Lawmakers Push for More Lending Oversight
April 6, 2005
Lawmakers Push for More Oversight Fannie Mae, Freddie Mac in Wake of Accounting Scandals
WASHINGTON (AP) -- A move under way in Congress could bring tighter government oversight of Fannie Mae and Freddie Mac and possible limits on their size in the wake of accounting scandals at the huge government-sponsored mortgage companies.
Prospects for passage of legislation appear stronger than in previous years, when the two politically influential companies successfully lobbied against new restraints. The Bush administration wants to see legislation enacted, though it has not endorsed a specific plan.
Congress created Fannie Mae and Freddie Mac, the No. 1 and No. 2 U.S. buyers and guarantors of home mortgages, to inject money into the home-loan market. They buy mortgages and bundle them into securities for sale to investors worldwide.
The director of the Office of Federal Housing Enterprise Oversight, which has been investigating Fannie Mae's accounting since last year, was testifying Wednesday before a House subcommittee on the company's new agreement with the agency to set up policies to prevent faulty bookkeeping and make governance changes.
Armando Falcon, a Democrat appointed by President Clinton, told President Bush in a letter Tuesday that he will step down on May 20. He submitted his resignation two years ago but stayed on to deal with problems at the companies.
Rep. Richard Baker, R-La., chairman of the House subcommittee that oversees Fannie Mae and Freddie Mac, proposed legislation that would strengthen the government's hand over them.
"The terrible troubles at Fannie Mae make it painfully clear that major reforms are necessary to strengthen regulatory oversight" of the two companies "to reduce the risks to taxpayers and investors, and to improve our commitment to serving America's homebuyers," Baker said at a news conference Tuesday.
In a departure from previous legislation, the Baker bill would create a regulatory agency to reduce the size of their multibillion-dollar portfolio holdings. The portfolios include home mortgages and other investments, some of which have been criticized as not comporting with the companies' mission to make homeownership more affordable.
Under the bill, the new agency could compel Fannie Mae and Freddie Mac to sell off any assets it deemed to be "not in the public interest."
Several other Republican lawmakers, including House Financial Services Committee Chairman Michael Oxley of Ohio and Rep. Christopher Shays of Connecticut, are co-sponsors of Baker's bill. In the Senate, Chuck Hagel, R-Neb., has put forward similar legislation.
Federal Reserve Chairman Alan Greenspan, whose views carry formidable weight with lawmakers, suggested in February that Congress consider placing limits on the two companies' massive portfolios. Greenspan said he did not see an immediate risk to the U.S. financial system from their holdings, but he said that could change.

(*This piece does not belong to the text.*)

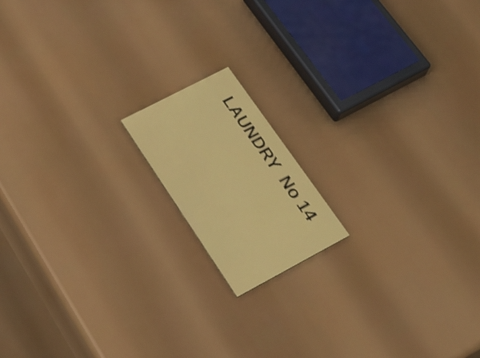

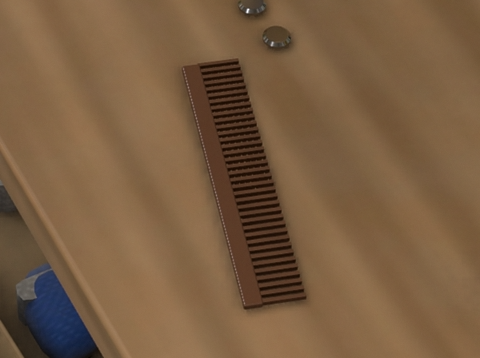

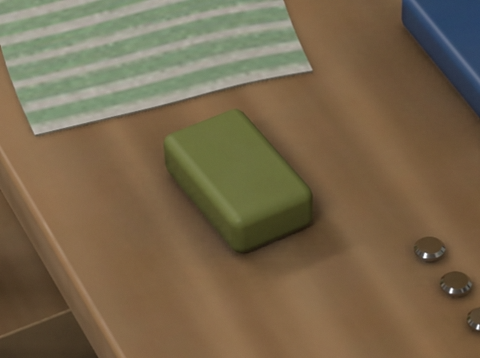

Federal regulators last year accused Fannie Mae of serious accounting problems and earnings manipulation to meet Wall Street's quarterly targets. The Securities and Exchange Commission ordered the company to restate its earnings back to 2001, a correction that could reach an estimated $11 billion.
Freddie Mac has emerged from an accounting debacle that became known in June 2003 with the ouster of three top executives and the disclosure that it misstated earnings by $5 billion for 2000-2002.
The two companies enjoy huge support in Congress. They have been generous contributors to lawmakers of both parties and have supported housing projects around the country.
House Democrats haven't signed on to Baker's bill.
Shays, like Baker a longtime critic of the two companies, said, "Politically, it's going to be a very tough bill to pass." Still, Shays said, he would have considered it impossible before now. "I'll take tough over impossible."